Setiba di bangkuku, aku segera meneguk botol minumku. Memberikan keheningan di antara aku dan kamu. Tapi, kamu sama sekali tidak mau mencairkan suasana. Kamu diam. Kamu sibuk dengan duniamu sendiri. Kamu sibuk menggoreskan pensil di atas lembaran kertas putih di depanmu.


Aku ingin berbicara denganmu. Lebih tepatnya bertanya. Aku ingin bertanya tentang apa yang kulihat beberapa menit yang lalu. Tentang kamu dan dia. Tapi, suaraku tak bisa keluar. Aku tak bisa menanyakan hal itu padamu. Suaraku menyangkut di tenggorokan, tak bisa keluar.

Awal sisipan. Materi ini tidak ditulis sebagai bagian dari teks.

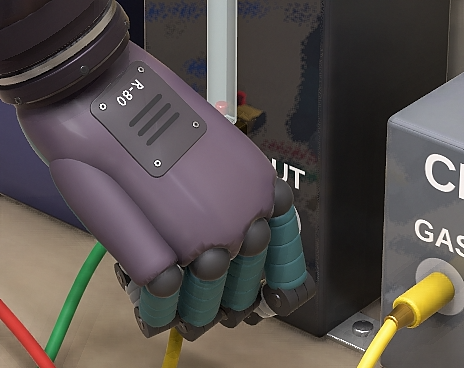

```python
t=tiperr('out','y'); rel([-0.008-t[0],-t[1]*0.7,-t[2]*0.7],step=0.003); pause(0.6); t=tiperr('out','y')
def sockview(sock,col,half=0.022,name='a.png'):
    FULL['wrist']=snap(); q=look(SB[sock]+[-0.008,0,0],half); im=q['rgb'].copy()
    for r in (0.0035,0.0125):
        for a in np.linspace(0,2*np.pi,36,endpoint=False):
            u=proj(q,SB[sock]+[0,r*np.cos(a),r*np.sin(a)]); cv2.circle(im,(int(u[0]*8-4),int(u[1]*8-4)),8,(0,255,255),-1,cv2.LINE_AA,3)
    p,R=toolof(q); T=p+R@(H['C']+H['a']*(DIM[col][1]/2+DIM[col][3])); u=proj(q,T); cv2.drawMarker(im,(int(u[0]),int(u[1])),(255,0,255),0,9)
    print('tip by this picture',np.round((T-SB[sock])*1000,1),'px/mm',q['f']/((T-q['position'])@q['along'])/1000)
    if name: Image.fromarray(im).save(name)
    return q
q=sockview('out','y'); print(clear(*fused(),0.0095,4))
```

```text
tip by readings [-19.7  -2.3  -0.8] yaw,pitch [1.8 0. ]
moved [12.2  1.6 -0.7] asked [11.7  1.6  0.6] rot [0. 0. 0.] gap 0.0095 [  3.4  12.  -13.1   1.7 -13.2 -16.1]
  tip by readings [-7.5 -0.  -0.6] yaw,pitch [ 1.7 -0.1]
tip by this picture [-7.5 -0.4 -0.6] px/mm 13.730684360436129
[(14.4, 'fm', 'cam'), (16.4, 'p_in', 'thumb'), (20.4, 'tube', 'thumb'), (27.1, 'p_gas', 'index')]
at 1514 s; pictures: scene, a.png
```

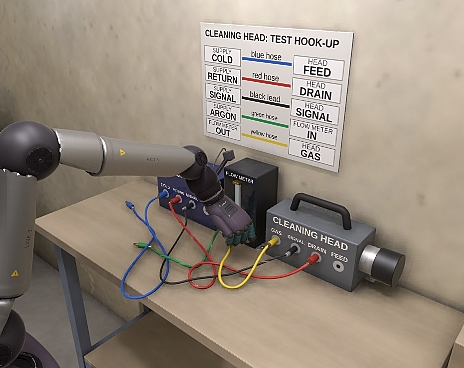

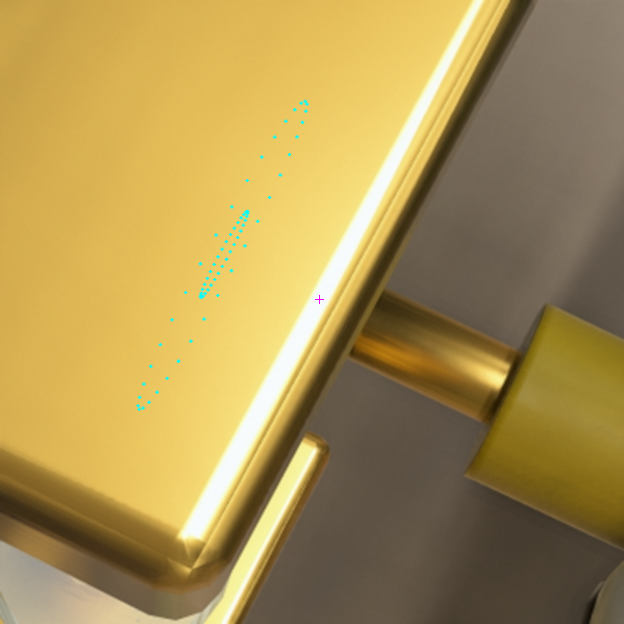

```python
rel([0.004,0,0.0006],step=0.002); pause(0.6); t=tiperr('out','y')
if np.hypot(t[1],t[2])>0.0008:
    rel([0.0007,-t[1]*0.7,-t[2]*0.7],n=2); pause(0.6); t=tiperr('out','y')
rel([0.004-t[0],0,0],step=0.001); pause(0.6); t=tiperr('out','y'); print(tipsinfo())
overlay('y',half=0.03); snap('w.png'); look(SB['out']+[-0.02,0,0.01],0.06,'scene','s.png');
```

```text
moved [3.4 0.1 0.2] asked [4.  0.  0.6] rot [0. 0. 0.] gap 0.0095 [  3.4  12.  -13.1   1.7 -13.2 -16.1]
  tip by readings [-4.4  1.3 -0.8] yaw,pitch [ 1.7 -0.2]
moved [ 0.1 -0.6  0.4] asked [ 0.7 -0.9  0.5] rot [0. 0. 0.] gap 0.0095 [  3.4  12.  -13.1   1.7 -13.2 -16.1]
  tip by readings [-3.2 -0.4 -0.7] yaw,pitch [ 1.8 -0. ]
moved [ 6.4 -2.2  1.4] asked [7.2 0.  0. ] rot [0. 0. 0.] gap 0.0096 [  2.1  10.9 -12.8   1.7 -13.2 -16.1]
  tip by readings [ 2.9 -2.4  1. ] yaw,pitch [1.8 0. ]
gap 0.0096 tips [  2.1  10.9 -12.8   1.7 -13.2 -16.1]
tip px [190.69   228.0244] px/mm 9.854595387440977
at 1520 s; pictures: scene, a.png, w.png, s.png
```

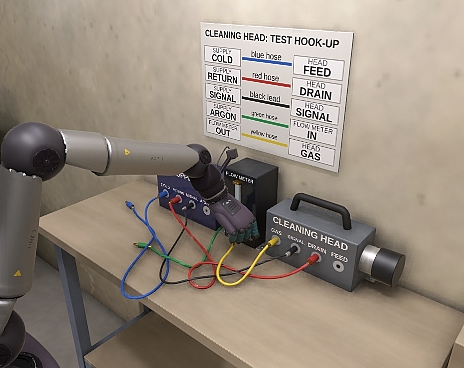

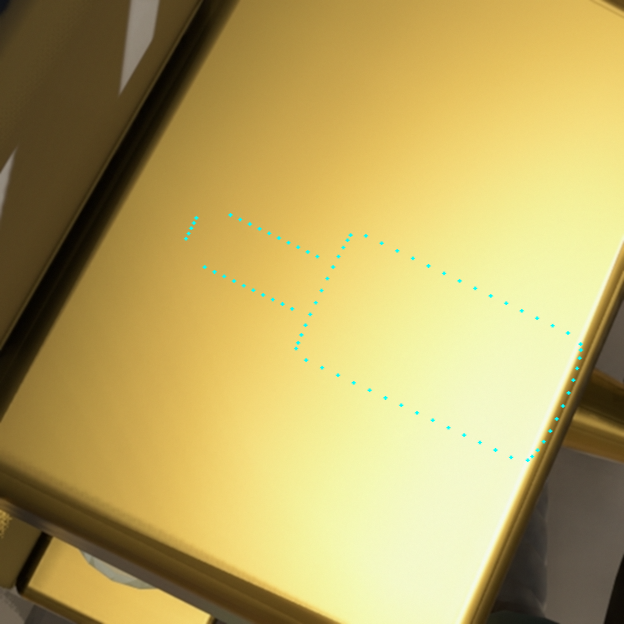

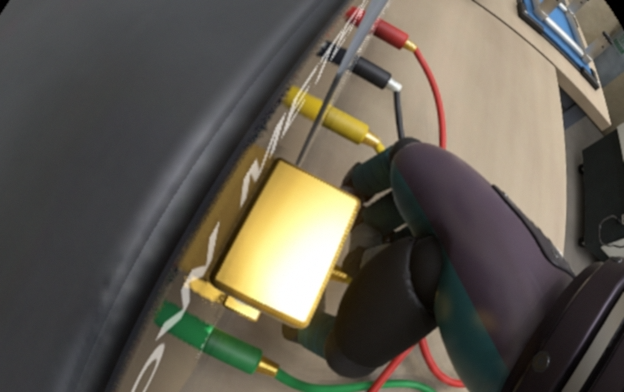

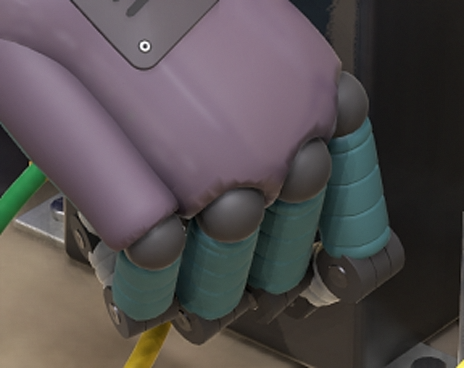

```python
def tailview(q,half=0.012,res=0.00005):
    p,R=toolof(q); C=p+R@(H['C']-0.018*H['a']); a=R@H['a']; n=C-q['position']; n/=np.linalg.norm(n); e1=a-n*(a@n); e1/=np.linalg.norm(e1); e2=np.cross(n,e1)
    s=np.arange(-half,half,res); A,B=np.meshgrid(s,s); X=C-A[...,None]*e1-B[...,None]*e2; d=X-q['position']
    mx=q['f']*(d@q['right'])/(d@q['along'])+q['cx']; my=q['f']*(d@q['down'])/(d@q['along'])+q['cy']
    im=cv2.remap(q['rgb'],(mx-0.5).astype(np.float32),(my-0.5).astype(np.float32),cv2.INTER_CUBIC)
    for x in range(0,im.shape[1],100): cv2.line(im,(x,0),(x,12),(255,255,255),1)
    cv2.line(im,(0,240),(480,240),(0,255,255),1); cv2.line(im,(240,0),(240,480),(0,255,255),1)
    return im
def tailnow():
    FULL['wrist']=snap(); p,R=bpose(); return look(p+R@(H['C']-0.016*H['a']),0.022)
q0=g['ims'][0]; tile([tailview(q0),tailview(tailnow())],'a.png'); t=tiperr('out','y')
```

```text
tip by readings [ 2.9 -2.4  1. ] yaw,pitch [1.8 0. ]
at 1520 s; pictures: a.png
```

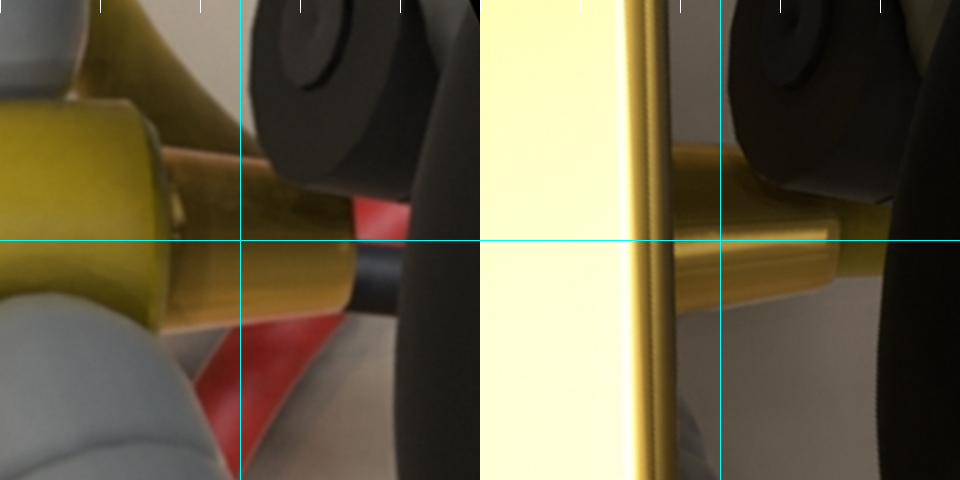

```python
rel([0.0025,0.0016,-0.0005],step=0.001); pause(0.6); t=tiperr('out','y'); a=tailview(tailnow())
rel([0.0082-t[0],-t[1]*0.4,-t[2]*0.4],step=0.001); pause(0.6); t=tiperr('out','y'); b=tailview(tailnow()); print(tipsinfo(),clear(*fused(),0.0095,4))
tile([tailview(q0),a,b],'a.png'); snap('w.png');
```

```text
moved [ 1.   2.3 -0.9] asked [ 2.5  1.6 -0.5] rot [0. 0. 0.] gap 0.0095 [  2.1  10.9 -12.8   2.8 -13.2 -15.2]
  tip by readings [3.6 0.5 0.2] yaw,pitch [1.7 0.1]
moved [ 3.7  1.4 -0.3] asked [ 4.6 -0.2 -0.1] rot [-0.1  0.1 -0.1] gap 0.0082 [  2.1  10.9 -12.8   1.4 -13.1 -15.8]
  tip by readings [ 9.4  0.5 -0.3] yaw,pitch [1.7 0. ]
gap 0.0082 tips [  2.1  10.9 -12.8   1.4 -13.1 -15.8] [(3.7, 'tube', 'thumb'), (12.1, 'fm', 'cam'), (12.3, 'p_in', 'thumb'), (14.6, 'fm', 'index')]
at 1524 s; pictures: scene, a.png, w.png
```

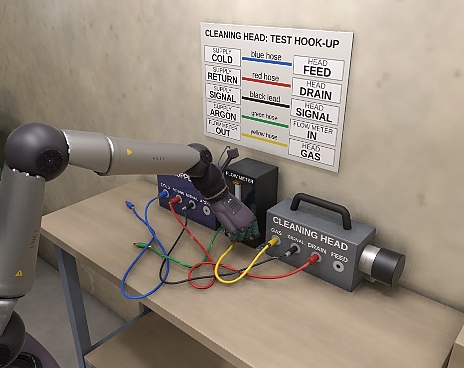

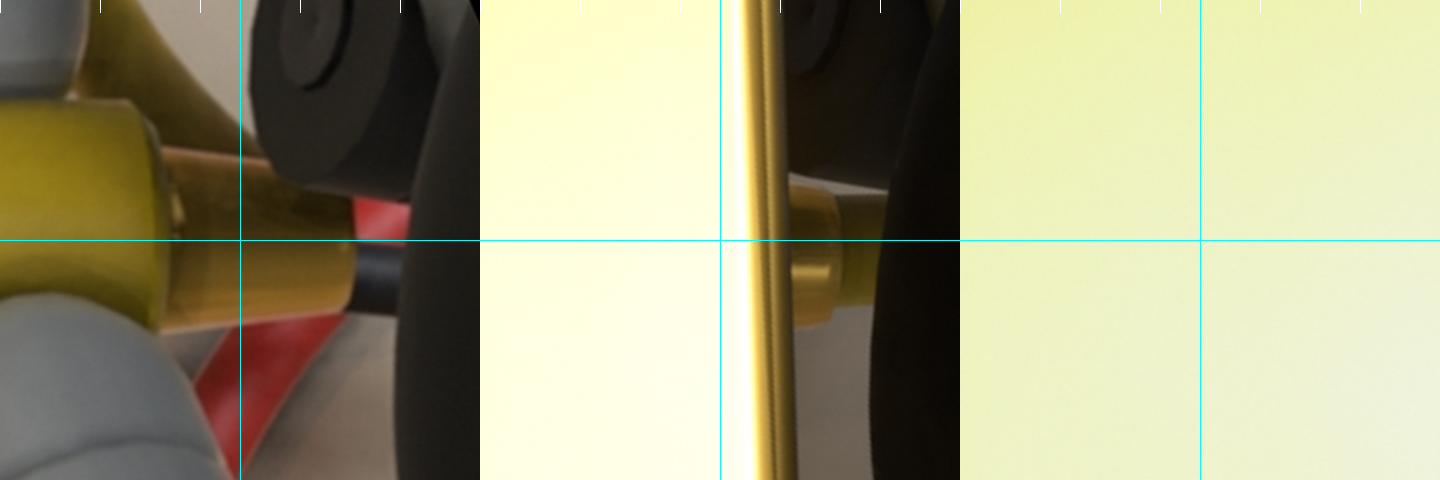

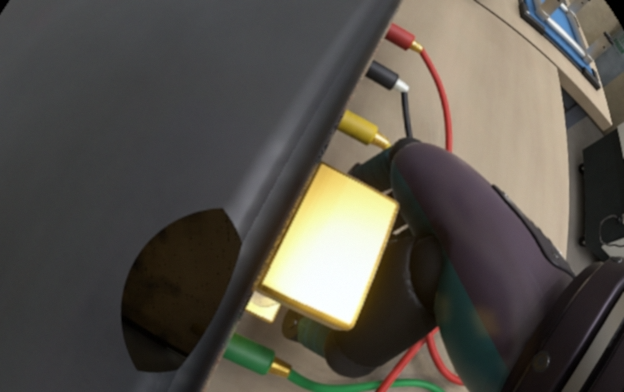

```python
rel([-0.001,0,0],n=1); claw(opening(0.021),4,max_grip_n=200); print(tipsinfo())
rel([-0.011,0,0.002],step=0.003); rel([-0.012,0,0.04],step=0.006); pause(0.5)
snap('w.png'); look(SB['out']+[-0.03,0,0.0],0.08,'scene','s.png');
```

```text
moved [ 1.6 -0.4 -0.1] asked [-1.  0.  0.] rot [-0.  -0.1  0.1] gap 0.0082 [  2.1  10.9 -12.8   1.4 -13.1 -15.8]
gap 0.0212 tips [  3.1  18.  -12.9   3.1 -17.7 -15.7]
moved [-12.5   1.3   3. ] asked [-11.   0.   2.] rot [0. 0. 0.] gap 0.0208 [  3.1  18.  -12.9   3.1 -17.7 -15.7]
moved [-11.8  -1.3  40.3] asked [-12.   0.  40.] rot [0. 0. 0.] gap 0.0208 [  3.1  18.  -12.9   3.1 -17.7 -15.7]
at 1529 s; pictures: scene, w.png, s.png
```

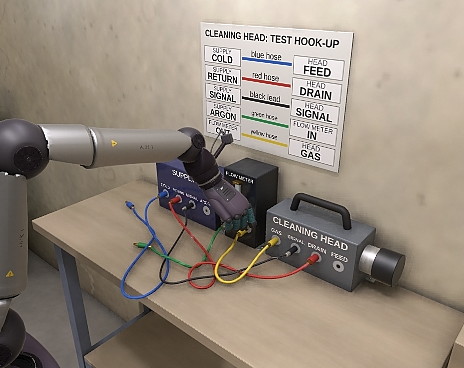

Beberapa menit yang dilalui antara aku dan kamu benar-benar terasa lama. Bahkan terasa setahun. Aku dan kamu sibuk dengan dunia sendiri. Tak biasanya kami begini. Tak biasanya kami diam seperti ini. Ini adalah pertama kalinya.


"Lo nggak nanya apapun ke gue?" Akhirnya kamu bersuara.


Kamu tahu? Aku menahan napas ketika kamu bertanya seperti itu. Kamu tahu akan hal itu. Kamu tahu.


"Nanya apa?" Sebenarnya, bodoh sekali rasanya aku membalas ucapanmu dengan pertanyaan yang jelas-jelas sudah kutahu jawabannya.


"Tentang gue dan Kinan tadi. Gue yakin tadi lo ngeliat gue dan dia ngobrol di depan kelas tadi."


"Oh, itu? Iya, kenapa bisa?" tanyaku gugup.


Gugup adalah satu kata yang tepat yang dapat menggambarkan perasaanku sekarang.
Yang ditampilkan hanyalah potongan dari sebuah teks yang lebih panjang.